= Claude Lagacé =

Canadian musician, conductor, writer, and educator

Claude Lagacé (30 April 1917, Sorel-Tracy, Quebec – 7 February 2019, Quebec City) was a Canadian organist, choral conductor, writer on music, and music educator. He was trained as an organist by Henri Gagnon at Université Laval and also studied piano with Germaine Malépart in Quebec City. He was organist-choirmaster of the Rosary Cathedral in Toledo, Ohio from 1954 to 1961. During that time he concurrently worked on the faculty of the Gregorian Institute of America; an institution whose press published his treatise Sixteenth-Century Counterpoint in 1958. In 1957 he was named an associate of the American Guild of Organists.

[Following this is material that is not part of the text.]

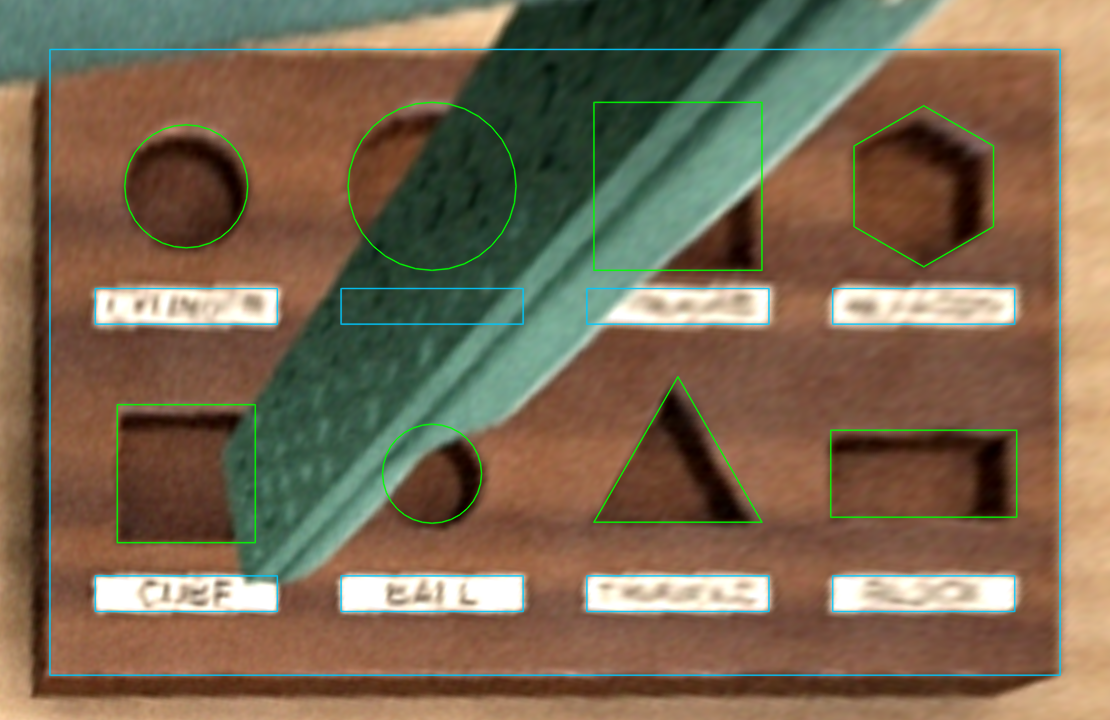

In 1961 Lagacé returned to Canada when he was appointed organist of the Cathedral-Basilica of Notre-Dame de Québec; a post he held until his retirement in 1993. Simultaneously, he worked at the music school at Université Laval as full professor until 1989, and as assistant director from 1971 through 1978. When Pope John Paul II visited the Cathedral-Basilica of Notre-Dame de Québec in 1984, Lagacé performed the world premiere of Roger Matton's Tu es Petrus. He performed several times on the CBC Radio programs Récitals d'orgue and Tribune de l'orgue, and he recorded Marius Cayouette's Hymne pascal on the LP Hommage à Henri Gagnon (1974, Alpec Records).